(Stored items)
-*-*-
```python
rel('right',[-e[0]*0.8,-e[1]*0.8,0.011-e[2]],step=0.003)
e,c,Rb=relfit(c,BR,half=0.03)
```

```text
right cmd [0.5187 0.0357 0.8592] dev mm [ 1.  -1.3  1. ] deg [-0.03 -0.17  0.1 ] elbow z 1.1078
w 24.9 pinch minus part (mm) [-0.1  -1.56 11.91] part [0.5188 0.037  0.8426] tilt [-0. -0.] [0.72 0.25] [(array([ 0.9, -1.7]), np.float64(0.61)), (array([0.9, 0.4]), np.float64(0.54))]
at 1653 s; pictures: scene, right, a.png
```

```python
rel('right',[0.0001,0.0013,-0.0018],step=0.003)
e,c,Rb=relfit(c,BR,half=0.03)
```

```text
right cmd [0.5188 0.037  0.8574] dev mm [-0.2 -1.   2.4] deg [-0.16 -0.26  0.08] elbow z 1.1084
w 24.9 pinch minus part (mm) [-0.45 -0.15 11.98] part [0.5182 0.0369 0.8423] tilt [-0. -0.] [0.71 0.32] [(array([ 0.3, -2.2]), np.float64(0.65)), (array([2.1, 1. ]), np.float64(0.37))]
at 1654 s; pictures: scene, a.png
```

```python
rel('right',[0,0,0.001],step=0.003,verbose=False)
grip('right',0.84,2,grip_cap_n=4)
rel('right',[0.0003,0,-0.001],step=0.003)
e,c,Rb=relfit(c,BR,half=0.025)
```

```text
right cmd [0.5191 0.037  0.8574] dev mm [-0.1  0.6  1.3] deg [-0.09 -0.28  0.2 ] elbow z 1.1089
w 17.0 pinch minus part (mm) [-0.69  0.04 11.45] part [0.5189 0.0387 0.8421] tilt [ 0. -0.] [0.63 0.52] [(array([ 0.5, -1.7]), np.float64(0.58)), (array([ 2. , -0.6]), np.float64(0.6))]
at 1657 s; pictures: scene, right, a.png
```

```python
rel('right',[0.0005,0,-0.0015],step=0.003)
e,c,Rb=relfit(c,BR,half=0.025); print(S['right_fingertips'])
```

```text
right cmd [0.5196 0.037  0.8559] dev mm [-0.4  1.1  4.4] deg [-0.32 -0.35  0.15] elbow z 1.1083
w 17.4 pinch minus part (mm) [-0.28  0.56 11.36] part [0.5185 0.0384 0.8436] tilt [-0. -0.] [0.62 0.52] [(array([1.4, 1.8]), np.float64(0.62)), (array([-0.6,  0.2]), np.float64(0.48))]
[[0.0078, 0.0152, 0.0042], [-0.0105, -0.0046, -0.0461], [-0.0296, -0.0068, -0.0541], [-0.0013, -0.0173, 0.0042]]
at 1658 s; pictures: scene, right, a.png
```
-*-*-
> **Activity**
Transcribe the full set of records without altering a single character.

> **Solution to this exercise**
```python
rel('right',[-e[0]*0.8,-e[1]*0.8,0.011-e[2]],step=0.003)
e,c,Rb=relfit(c,BR,half=0.03)
```

```text
right cmd [0.5187 0.0357 0.8592] dev mm [ 1.  -1.3  1. ] deg [-0.03 -0.17  0.1 ] elbow z 1.1078
w 24.9 pinch minus part (mm) [-0.1  -1.56 11.91] part [0.5188 0.037  0.8426] tilt [-0. -0.] [0.72 0.25] [(array([ 0.9, -1.7]), np.float64(0.61)), (array([0.9, 0.4]), np.float64(0.54))]
at 1653 s; pictures: scene, right, a.png
```

```python
rel('right',[0.0001,0.0013,-0.0018],step=0.003)
e,c,Rb=relfit(c,BR,half=0.03)
```

```text
right cmd [0.5188 0.037  0.8574] dev mm [-0.2 -1.   2.4] deg [-0.16 -0.26  0.08] elbow z 1.1084
w 24.9 pinch minus part (mm) [-0.45 -0.15 11.98] part [0.5182 0.0369 0.8423] tilt [-0. -0.] [0.71 0.32] [(array([ 0.3, -2.2]), np.float64(0.65)), (array([2.1, 1. ]), np.float64(0.37))]
at 1654 s; pictures: scene, a.png
```

```python
rel('right',[0,0,0.001],step=0.003,verbose=False)
grip('right',0.84,2,grip_cap_n=4)
rel('right',[0.0003,0,-0.001],step=0.003)
e,c,Rb=relfit(c,BR,half=0.025)
```

```text
right cmd [0.5191 0.037  0.8574] dev mm [-0.1  0.6  1.3] deg [-0.09 -0.28  0.2 ] elbow z 1.1089
w 17.0 pinch minus part (mm) [-0.69  0.04 11.45] part [0.5189 0.0387 0.8421] tilt [ 0. -0.] [0.63 0.52] [(array([ 0.5, -1.7]), np.float64(0.58)), (array([ 2. , -0.6]), np.float64(0.6))]
at 1657 s; pictures: scene, right, a.png
```

```python
rel('right',[0.0005,0,-0.0015],step=0.003)
e,c,Rb=relfit(c,BR,half=0.025); print(S['right_fingertips'])
```

```text
right cmd [0.5196 0.037  0.8559] dev mm [-0.4  1.1  4.4] deg [-0.32 -0.35  0.15] elbow z 1.1083
w 17.4 pinch minus part (mm) [-0.28  0.56 11.36] part [0.5185 0.0384 0.8436] tilt [-0. -0.] [0.62 0.52] [(array([1.4, 1.8]), np.float64(0.62)), (array([-0.6,  0.2]), np.float64(0.48))]
[[0.0078, 0.0152, 0.0042], [-0.0105, -0.0046, -0.0461], [-0.0296, -0.0068, -0.0541], [-0.0013, -0.0173, 0.0042]]
at 1658 s; pictures: scene, right, a.png
```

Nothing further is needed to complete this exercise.